Sony’s focus with the PS5 has been the hardware and how it’s the place to be for high-profile exclusives. The messaging is incredibly clear: If you enjoyed exclusives on the PS4, then you’re going to enjoy even more on the PS5.
On the other hand, Microsoft has been somewhat floundering in its messaging. It’s hyped up its cross-gen approach and promised that all major exclusives will be coming to Xbox One and Xbox Series X. It then did a 180 of sorts at the Xbox Games Showcase and featured a bunch of exclusives which are most definitely not coming to Xbox One, even if they are coming to Xbox Game Pass. The messaging, in that case, is that you can wait a few years to pick up an Xbox Series X and not worry about launch.
Now that Halo Infinite has been delayed, Microsoft is right back to promoting the value that Game Pass has to offer. At this point, Game Pass isn’t a new Netflix that’s blazing a trail through the market and quickly garnering popularity. It’s more like DC Universe, carving a market share for itself amidst the bigger players (though it probably has around the same subscriber numbers as DC’s offering). Yes, there’s the promise of lots of high-profile exclusives but you know, down the line. Not right now or even in the next six months.
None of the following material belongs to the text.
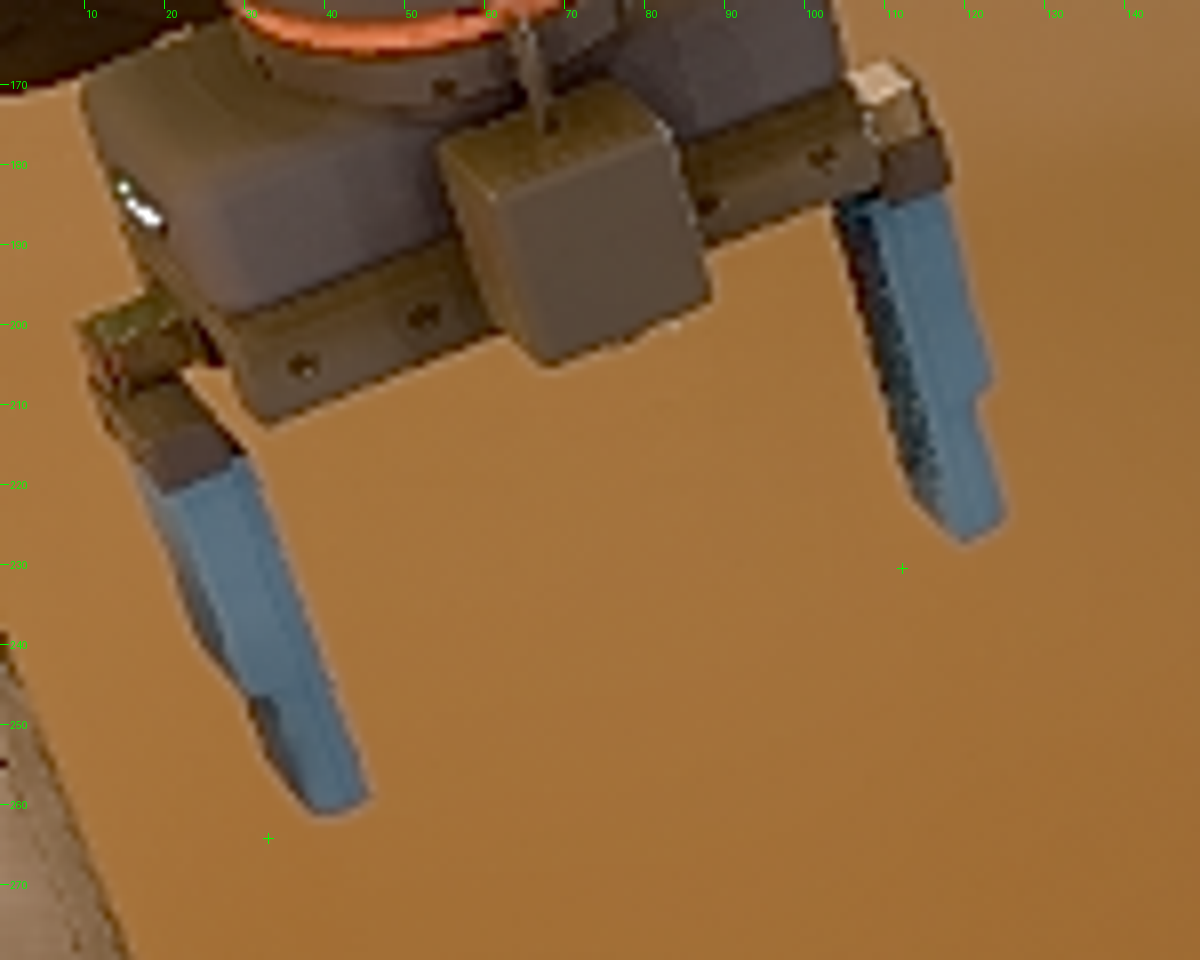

Another argument that could be made is that Microsoft isn’t trying to compete with Sony. It’s instead focusing more on services. This, I feel, is a cop-out. Whenever a company is investing this much into a next-generation console and exclusives, acquiring numerous high-profile studios and signing deals to publish third party titles, it’s not doing so to simply carve its own niche.
It’s trying to be competitive – in its own way, sure, but achieving wide-spread success is indeed the goal. The current generation is already a wash to the point that the impact of Game Pass didn’t feel all that noticeable. However, a new generation is upon us and it’s time to observe just how much Game Pass is worth to Microsoft, both in the short and long term.
I could see the company finding a decent foothold if the Xbox Series X is a lot cheaper than the PS5, thus appealing to those who want to experience 4K gaming without needing a super-expensive PC. Or even if the Xbox Series S provides a reasonable solution for those looking to upgrade from their current Xbox console while still having the promise of next-gen games. I just don’t think that success is going to warrant the massive amount of resources invested. As it stands, the delay of Halo Infinite is only one shaky piece in the massive Jenga tower that is Microsoft’s next-gen ambitions.
Note: The views expressed in this article are those of the author and do not necessarily represent the views of, and should not be attributed to, GamingBolt as an organization.